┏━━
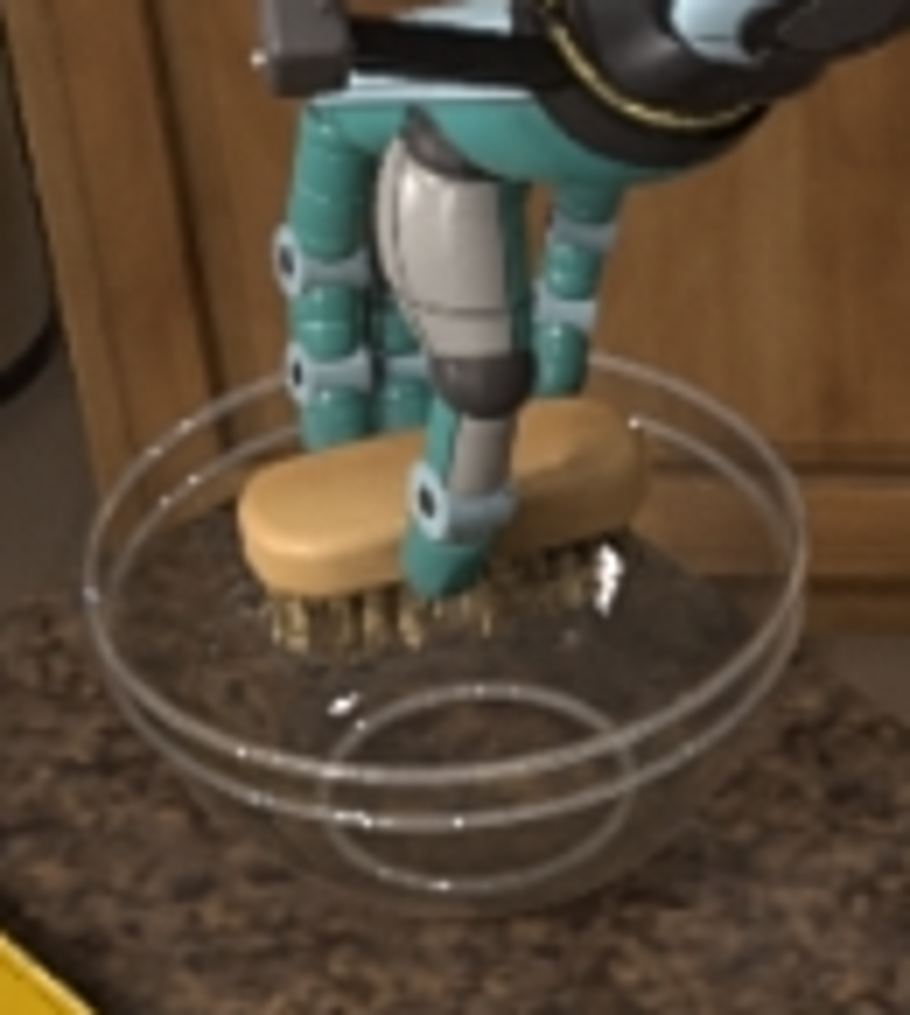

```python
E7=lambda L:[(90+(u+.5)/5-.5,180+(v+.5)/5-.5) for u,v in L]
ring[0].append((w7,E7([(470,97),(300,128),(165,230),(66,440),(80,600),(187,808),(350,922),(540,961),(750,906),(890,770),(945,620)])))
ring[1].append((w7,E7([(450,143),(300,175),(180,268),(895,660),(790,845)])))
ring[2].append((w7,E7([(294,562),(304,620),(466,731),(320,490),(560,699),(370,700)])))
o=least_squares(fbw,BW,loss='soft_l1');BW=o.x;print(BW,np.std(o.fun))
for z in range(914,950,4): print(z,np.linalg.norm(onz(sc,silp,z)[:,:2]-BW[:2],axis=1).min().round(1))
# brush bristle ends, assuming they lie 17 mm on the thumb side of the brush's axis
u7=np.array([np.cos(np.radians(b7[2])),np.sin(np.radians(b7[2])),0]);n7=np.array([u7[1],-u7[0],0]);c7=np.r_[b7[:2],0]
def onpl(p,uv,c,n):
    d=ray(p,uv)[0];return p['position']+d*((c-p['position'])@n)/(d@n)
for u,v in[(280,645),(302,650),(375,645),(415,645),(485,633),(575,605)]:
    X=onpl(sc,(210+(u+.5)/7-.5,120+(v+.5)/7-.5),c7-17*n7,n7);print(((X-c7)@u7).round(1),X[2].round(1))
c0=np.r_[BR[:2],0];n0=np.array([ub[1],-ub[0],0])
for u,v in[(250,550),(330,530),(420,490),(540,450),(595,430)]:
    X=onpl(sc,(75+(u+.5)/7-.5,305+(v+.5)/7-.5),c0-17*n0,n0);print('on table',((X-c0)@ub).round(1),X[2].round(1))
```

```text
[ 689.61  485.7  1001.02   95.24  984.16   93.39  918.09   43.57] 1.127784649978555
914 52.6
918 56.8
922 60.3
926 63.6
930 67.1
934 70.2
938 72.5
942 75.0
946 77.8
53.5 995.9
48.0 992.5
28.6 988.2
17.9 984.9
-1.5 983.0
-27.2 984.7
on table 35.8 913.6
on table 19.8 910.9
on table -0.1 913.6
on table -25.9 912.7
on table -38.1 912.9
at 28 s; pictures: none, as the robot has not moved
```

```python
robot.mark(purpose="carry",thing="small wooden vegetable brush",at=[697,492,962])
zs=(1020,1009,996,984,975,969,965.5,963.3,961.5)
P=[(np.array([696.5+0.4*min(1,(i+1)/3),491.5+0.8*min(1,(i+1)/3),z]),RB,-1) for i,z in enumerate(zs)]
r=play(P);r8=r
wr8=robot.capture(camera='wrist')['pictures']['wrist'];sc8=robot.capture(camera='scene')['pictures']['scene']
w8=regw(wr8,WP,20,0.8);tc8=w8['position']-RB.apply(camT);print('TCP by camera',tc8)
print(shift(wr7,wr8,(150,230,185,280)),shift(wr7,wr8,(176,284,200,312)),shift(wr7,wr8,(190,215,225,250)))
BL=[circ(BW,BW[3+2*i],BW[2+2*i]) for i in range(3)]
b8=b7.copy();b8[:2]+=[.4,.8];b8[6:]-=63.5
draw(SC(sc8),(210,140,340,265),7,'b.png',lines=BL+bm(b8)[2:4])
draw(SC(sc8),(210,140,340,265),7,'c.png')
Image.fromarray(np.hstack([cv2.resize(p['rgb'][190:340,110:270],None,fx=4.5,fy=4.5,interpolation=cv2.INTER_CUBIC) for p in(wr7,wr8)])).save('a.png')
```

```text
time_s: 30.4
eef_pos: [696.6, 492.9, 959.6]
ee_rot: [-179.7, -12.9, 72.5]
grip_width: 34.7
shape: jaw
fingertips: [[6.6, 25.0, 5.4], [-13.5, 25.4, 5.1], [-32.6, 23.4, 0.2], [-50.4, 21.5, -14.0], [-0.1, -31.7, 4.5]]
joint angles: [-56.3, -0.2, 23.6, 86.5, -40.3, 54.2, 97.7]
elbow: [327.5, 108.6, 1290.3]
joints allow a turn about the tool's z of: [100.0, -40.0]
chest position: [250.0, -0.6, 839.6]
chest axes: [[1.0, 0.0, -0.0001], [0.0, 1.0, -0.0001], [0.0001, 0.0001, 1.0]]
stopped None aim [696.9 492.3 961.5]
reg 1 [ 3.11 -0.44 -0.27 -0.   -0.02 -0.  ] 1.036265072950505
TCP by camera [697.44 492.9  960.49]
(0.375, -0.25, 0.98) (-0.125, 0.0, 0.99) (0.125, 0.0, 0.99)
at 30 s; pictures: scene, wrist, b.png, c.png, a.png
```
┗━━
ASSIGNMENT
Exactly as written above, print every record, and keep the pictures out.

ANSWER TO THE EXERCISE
```python
E7=lambda L:[(90+(u+.5)/5-.5,180+(v+.5)/5-.5) for u,v in L]
ring[0].append((w7,E7([(470,97),(300,128),(165,230),(66,440),(80,600),(187,808),(350,922),(540,961),(750,906),(890,770),(945,620)])))
ring[1].append((w7,E7([(450,143),(300,175),(180,268),(895,660),(790,845)])))
ring[2].append((w7,E7([(294,562),(304,620),(466,731),(320,490),(560,699),(370,700)])))
o=least_squares(fbw,BW,loss='soft_l1');BW=o.x;print(BW,np.std(o.fun))
for z in range(914,950,4): print(z,np.linalg.norm(onz(sc,silp,z)[:,:2]-BW[:2],axis=1).min().round(1))
# brush bristle ends, assuming they lie 17 mm on the thumb side of the brush's axis
u7=np.array([np.cos(np.radians(b7[2])),np.sin(np.radians(b7[2])),0]);n7=np.array([u7[1],-u7[0],0]);c7=np.r_[b7[:2],0]
def onpl(p,uv,c,n):
    d=ray(p,uv)[0];return p['position']+d*((c-p['position'])@n)/(d@n)
for u,v in[(280,645),(302,650),(375,645),(415,645),(485,633),(575,605)]:
    X=onpl(sc,(210+(u+.5)/7-.5,120+(v+.5)/7-.5),c7-17*n7,n7);print(((X-c7)@u7).round(1),X[2].round(1))
c0=np.r_[BR[:2],0];n0=np.array([ub[1],-ub[0],0])
for u,v in[(250,550),(330,530),(420,490),(540,450),(595,430)]:
    X=onpl(sc,(75+(u+.5)/7-.5,305+(v+.5)/7-.5),c0-17*n0,n0);print('on table',((X-c0)@ub).round(1),X[2].round(1))
```

```text
[ 689.61  485.7  1001.02   95.24  984.16   93.39  918.09   43.57] 1.127784649978555
914 52.6
918 56.8
922 60.3
926 63.6
930 67.1
934 70.2
938 72.5
942 75.0
946 77.8
53.5 995.9
48.0 992.5
28.6 988.2
17.9 984.9
-1.5 983.0
-27.2 984.7
on table 35.8 913.6
on table 19.8 910.9
on table -0.1 913.6
on table -25.9 912.7
on table -38.1 912.9
at 28 s; pictures: none, as the robot has not moved
```

```python
robot.mark(purpose="carry",thing="small wooden vegetable brush",at=[697,492,962])
zs=(1020,1009,996,984,975,969,965.5,963.3,961.5)
P=[(np.array([696.5+0.4*min(1,(i+1)/3),491.5+0.8*min(1,(i+1)/3),z]),RB,-1) for i,z in enumerate(zs)]
r=play(P);r8=r
wr8=robot.capture(camera='wrist')['pictures']['wrist'];sc8=robot.capture(camera='scene')['pictures']['scene']
w8=regw(wr8,WP,20,0.8);tc8=w8['position']-RB.apply(camT);print('TCP by camera',tc8)
print(shift(wr7,wr8,(150,230,185,280)),shift(wr7,wr8,(176,284,200,312)),shift(wr7,wr8,(190,215,225,250)))
BL=[circ(BW,BW[3+2*i],BW[2+2*i]) for i in range(3)]
b8=b7.copy();b8[:2]+=[.4,.8];b8[6:]-=63.5
draw(SC(sc8),(210,140,340,265),7,'b.png',lines=BL+bm(b8)[2:4])
draw(SC(sc8),(210,140,340,265),7,'c.png')
Image.fromarray(np.hstack([cv2.resize(p['rgb'][190:340,110:270],None,fx=4.5,fy=4.5,interpolation=cv2.INTER_CUBIC) for p in(wr7,wr8)])).save('a.png')
```

```text
time_s: 30.4
eef_pos: [696.6, 492.9, 959.6]
ee_rot: [-179.7, -12.9, 72.5]
grip_width: 34.7
shape: jaw
fingertips: [[6.6, 25.0, 5.4], [-13.5, 25.4, 5.1], [-32.6, 23.4, 0.2], [-50.4, 21.5, -14.0], [-0.1, -31.7, 4.5]]
joint angles: [-56.3, -0.2, 23.6, 86.5, -40.3, 54.2, 97.7]
elbow: [327.5, 108.6, 1290.3]
joints allow a turn about the tool's z of: [100.0, -40.0]
chest position: [250.0, -0.6, 839.6]
chest axes: [[1.0, 0.0, -0.0001], [0.0, 1.0, -0.0001], [0.0001, 0.0001, 1.0]]
stopped None aim [696.9 492.3 961.5]
reg 1 [ 3.11 -0.44 -0.27 -0.   -0.02 -0.  ] 1.036265072950505
TCP by camera [697.44 492.9  960.49]
(0.375, -0.25, 0.98) (-0.125, 0.0, 0.99) (0.125, 0.0, 0.99)
at 30 s; pictures: scene, wrist, b.png, c.png, a.png
```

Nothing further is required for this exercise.